Eu sou do tempo em que sair no bloco dos pijamas era só sair de pijamas mesmo. Acordávamos cedo em São João Del Rey e com aquele figurino poá, desfilávamos, requebrando ao som de letras populares e entoávamos nosso frágil canto pelas ruas da histórica cidade mineira. Seguíamos até a praça e ao centro, prosseguíamos até o horário do almoço. O corpo era elástico e elétrico. Pulsávamos de alegria.

As marchinhas eram ensinadas nas escolas porque as composições podiam ser repetidas pelas crianças, sem nenhuma censura.
Olhar a cabeleira do Zezé era mais importante do que discutir sua opção sexual. Havia um tom de romantismo no " Ó abre alas que eu quero passar. Eu sou da Lira.Não posso negar, " que hoje parece desbotado.
A turma do funil não dormia no ponto. Dávamos mais importância à tristeza da jardineira. Acreditávamos no amor da Colombina e do Pierrot, porque o amor era algo para ser acreditado. Estávamos no calor do deserto do Saara com temperaturas mais amenas. O coração, de fato, amanhecia pegando fogo. Uma andorinha só nunca faz  verão. E eu não sei dizer por que, mas é dos carecas que elas continuam gostando mais. Eu insisto. Eu aprovo!

O samba foi se misturando aos ritmos frenéticos, que trazem choramingos melódicos de Telós e de Luans. A salada musical faz do carnaval a festa do sertanejo, misturado ao funk, ao aché,ao baião, ao frevo e ao maracatu, que se mistura a outros ritmos e por fim, encontramos quem também dance forró, em pleno carnaval. Só não vale ficar parado.

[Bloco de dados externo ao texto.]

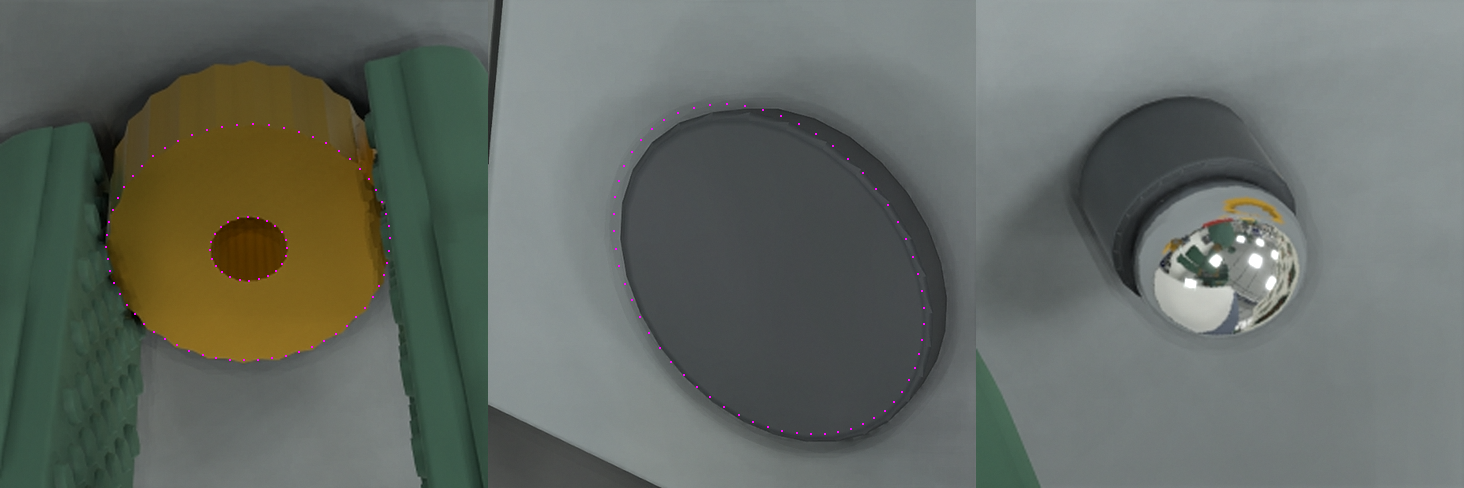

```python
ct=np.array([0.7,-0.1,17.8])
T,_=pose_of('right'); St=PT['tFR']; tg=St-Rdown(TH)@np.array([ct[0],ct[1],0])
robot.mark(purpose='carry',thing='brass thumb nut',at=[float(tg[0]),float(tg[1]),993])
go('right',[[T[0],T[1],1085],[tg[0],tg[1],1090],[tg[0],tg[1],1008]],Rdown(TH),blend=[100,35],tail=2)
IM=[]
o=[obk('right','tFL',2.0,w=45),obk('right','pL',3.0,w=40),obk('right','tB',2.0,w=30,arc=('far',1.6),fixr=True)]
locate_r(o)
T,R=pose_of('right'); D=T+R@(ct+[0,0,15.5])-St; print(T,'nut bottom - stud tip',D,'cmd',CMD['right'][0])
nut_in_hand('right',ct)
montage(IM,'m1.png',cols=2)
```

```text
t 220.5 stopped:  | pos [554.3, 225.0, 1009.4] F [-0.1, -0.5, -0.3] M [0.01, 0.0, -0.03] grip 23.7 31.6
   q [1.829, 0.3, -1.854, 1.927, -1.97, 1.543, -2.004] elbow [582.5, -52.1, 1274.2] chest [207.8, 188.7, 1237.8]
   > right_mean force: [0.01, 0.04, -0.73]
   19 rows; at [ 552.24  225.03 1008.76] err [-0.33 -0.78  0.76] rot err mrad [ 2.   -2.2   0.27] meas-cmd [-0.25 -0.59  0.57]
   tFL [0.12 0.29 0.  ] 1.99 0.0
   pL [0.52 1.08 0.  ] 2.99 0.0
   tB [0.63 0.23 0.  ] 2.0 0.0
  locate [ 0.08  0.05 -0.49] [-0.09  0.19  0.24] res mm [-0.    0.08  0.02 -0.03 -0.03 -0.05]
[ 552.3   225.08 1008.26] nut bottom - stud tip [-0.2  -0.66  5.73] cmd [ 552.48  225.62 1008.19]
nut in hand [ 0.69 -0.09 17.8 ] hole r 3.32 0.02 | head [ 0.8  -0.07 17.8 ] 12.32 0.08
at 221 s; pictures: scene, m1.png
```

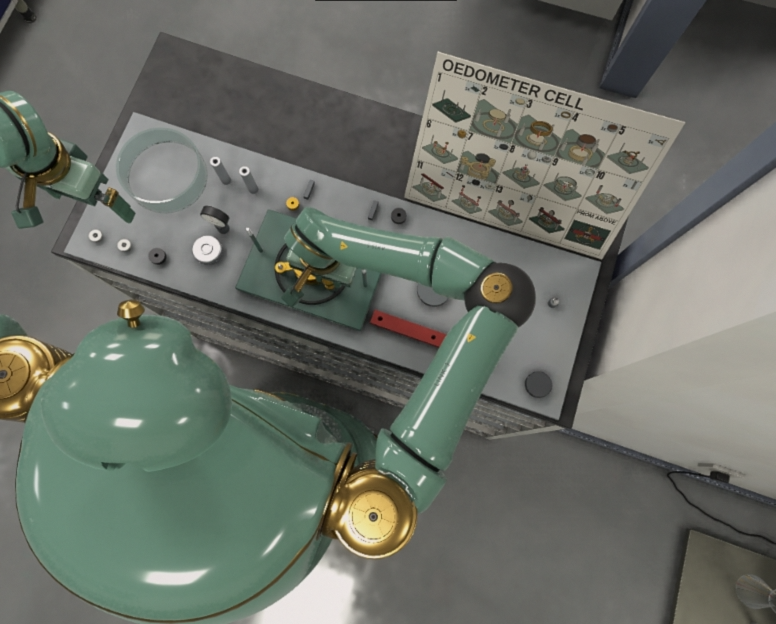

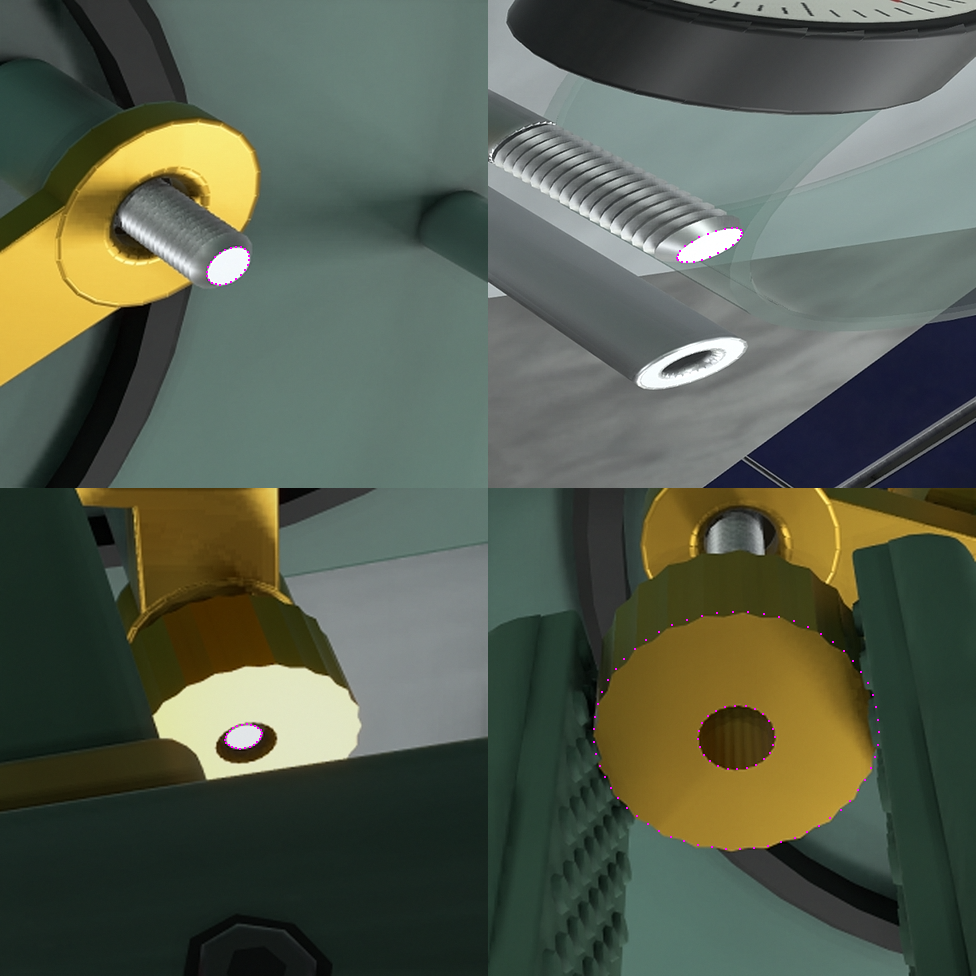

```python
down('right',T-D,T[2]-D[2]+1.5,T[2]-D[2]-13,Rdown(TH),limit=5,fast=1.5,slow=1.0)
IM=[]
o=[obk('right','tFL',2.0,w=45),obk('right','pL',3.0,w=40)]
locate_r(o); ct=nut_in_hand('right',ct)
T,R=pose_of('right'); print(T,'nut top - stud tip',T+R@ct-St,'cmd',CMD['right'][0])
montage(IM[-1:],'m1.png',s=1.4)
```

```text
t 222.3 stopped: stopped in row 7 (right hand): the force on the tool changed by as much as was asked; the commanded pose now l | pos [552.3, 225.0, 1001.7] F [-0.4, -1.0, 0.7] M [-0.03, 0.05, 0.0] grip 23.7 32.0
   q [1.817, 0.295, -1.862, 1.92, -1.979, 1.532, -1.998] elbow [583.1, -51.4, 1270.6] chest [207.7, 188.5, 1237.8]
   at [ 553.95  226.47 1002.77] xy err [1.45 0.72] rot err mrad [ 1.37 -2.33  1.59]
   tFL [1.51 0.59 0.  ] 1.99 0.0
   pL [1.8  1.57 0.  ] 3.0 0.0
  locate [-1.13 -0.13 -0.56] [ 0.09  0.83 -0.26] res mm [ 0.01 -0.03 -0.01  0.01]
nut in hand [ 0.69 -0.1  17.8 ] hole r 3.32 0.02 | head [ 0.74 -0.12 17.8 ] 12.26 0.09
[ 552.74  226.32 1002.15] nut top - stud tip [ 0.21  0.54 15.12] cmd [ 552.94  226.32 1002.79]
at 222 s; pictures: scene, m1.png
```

Hoje, as letras banalizam o sexo e a violência de forma nociva , tirando dos educadores, o gosto pelo seu cantar. As crianças não aprendem as saudosas marchinhas, porque ninguém as ensina mais.

Aquele tempo da máscara que, entre tantos componentes, trazia o desejo secreto de saber quem estaria por trás daquela alegoria, ainda que soubéssemos (e sabíamos ), quem era o dono da cocada preta, ficou para trás. As fantasias de hoje não têm segredo algum. São expostas em vitrines da vulgaridade e o corpo feminino tem sido a sua maior vítima. Os homens vão para o carnaval em busca dessa vitrine. Diversão no carnaval virou sexo livre. O que é pior: sexo sem preservativo, para bagunçar ainda mais o coreto.

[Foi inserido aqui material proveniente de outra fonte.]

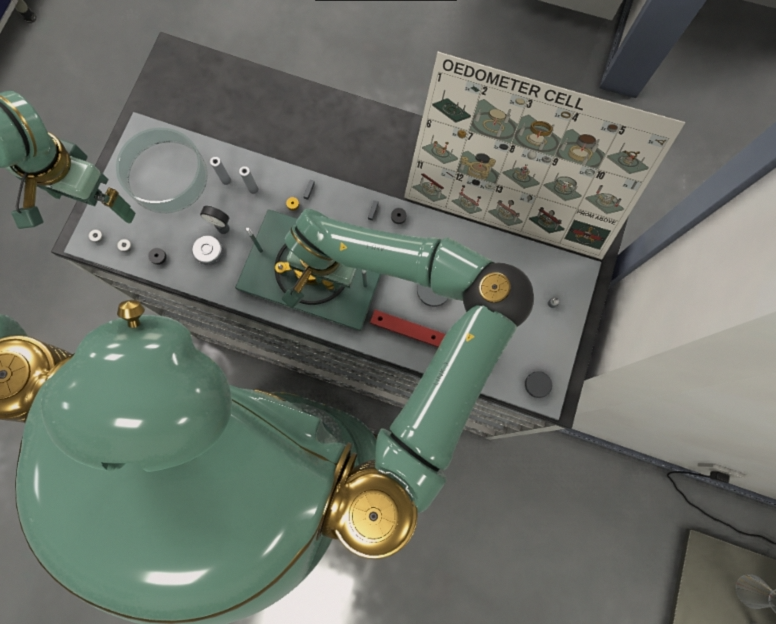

Amélias de verdade jamais seriam lembradas com saudade. Maria Bonita acordaria hoje, sem a obrigação de fazer o café. A mulher brasileira, contrariando a expectativa por não viver sem nenhuma vaidade, redescobre-se, a cada dia, capaz de dominar o mundo, inteira, superlotando as universidades, ganhando posições de destaque no mercado, governando o país, dividindo sua rotina entre o trabalho e o lar com muita coragem. Algumas marchinhas estavam fadadas a morrer em qualquer carnaval e morreram.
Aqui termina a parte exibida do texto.